Con justificado orgullo, en estos días, un agricultor chaqueño exponía en una entrevista televisiva las magníficas cebollas que acababa de cosechar. Cebollas, sí, cebollas chaqueñas.
Muchos de ustedes recordarán que en el Paraguay no se producían cebollas. Pensaban que la tierra no servía, probablemente, o quien sabe cual era el motivo que alejaba al agricultor (que antes, el agricultor era campesino y mboriahu) del cultivo de tan preciados ingredientes de la cocina criolla. Las cebollas, como los tomates, los locotes, los ajos, las papas, y hasta las espinacas, se traían de Clorinda. Resulta difícil entender como lográbamos algunos platos cotidianos, cuando es la cebolla un elemento casi infaltable. No imagino siquiera una sopa paraguaya, un pastelito, un puchero o un guiso que no incluyera cebollas. Ni hablar de los tomates. Los tomates eran un lujo. Ustedes se preguntaran ¿cómo podía lograrse un buen guiso?
El preciado recurso era la “conservita”, esa latita de tomates ya procesados y probablemente condimentados en fábrica que también venía de Clorinda y que le daba a los platos un sabor y un colorido que algunos recordamos con nostalgia. Hoy los cocineros y cocineras más pitucos, se resisten al uso de las “conservitas”, las desprecian y proclaman que solo usan tomates frescos. Pero quienes tenemos paladares nostálgicos, todavía añoramos aquellos guisos pytã, de las abuelas, acompañados de mandioca calentita, de solo pensarlo corren lágrimas por muchas mejillas.

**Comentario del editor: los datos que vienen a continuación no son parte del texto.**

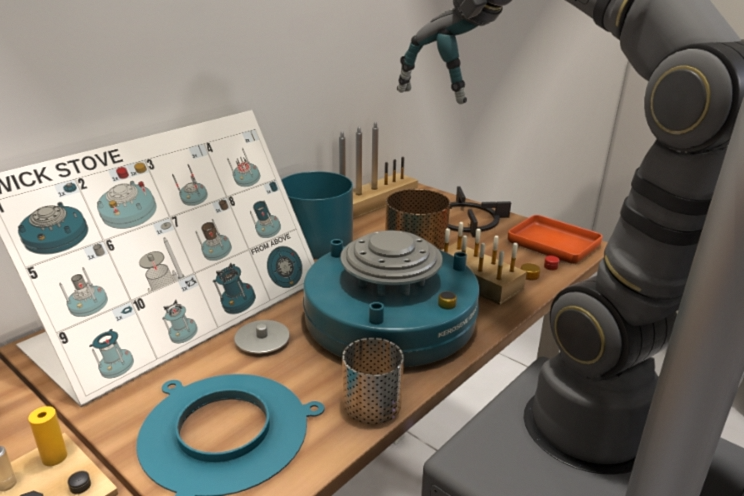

Los guisos se hacían sofriendo la carne en su propia grasa y con comino y kuratû. El comino no sé de dónde venía, la mandioca y el kuratû eran regalo de la tierra, como algunos locotitos picantes que entonces crecían por ahí. Luego empezaron a llegar de Clorinda las bolsas de cebollas, de papas, los ajos, de tomates y locotes. Y las botellas de aceite que reemplazaron a la hoy preciada grasa de chancho reservada para algunas sopas paraguayas muy finolis.
Los inmigrantes japoneses empezaron a variar la cocina, con ingredientes vegetales, haciendo malabares para llegar desde Encarnación y aledaños al Mercado de Asunción. Y pudimos agregar a la tradicional ensalada de porotos, la clásica mixta de lechuga y tomate. Muchos “no sabíamos comer verde”. Nada de lechuga, espinacas o verduras por el estilo. La socialización de los verdes y otras “rarezas” se las debemos en gran medida a los coreanos, que se instalaron en cada barrio asunceno con sus “extraños” productos.
Pero llegó, por los años 60, la invasión de la soja. Y la agricultura dejó de ser tarea de pobres. Pelaron los montes y agigantaron los cultivos. Los pobres siguieron con la mandioca y el maní, y los ricos poco a poco se atrevieron a nuevas aventuras. Ahora tenemos cebollas paraguayas. Que no sé ni cómo se plantan, ni cómo se cultivan, pero lo cierto es que vendrán a los mercados citadinos. Y seguramente serán sometidas a la gracia y conveniencia de los oligopolios supermercadistas, que considerarán si les conviene ponerlas al alcance del consumidor, o seguir trayéndola desde Clorinda.
No sabemos cuál será el precio de la cebolla en su cuna, ni si entre fletes, intermediarios y minoristas terminan declarándola inaccesible, y dejando que se pudran, mientras aquí seguimos consumiendo la que entra de contrabando. En fin, sería una gran pena que esa hermosa producción de nuestro generoso Chaco, que tantos años tuvo fama de tierra yerta, y resultó ser sorprendentemente prolífero, no encuentre en nuestras cacerolas la bienvenida que se merece.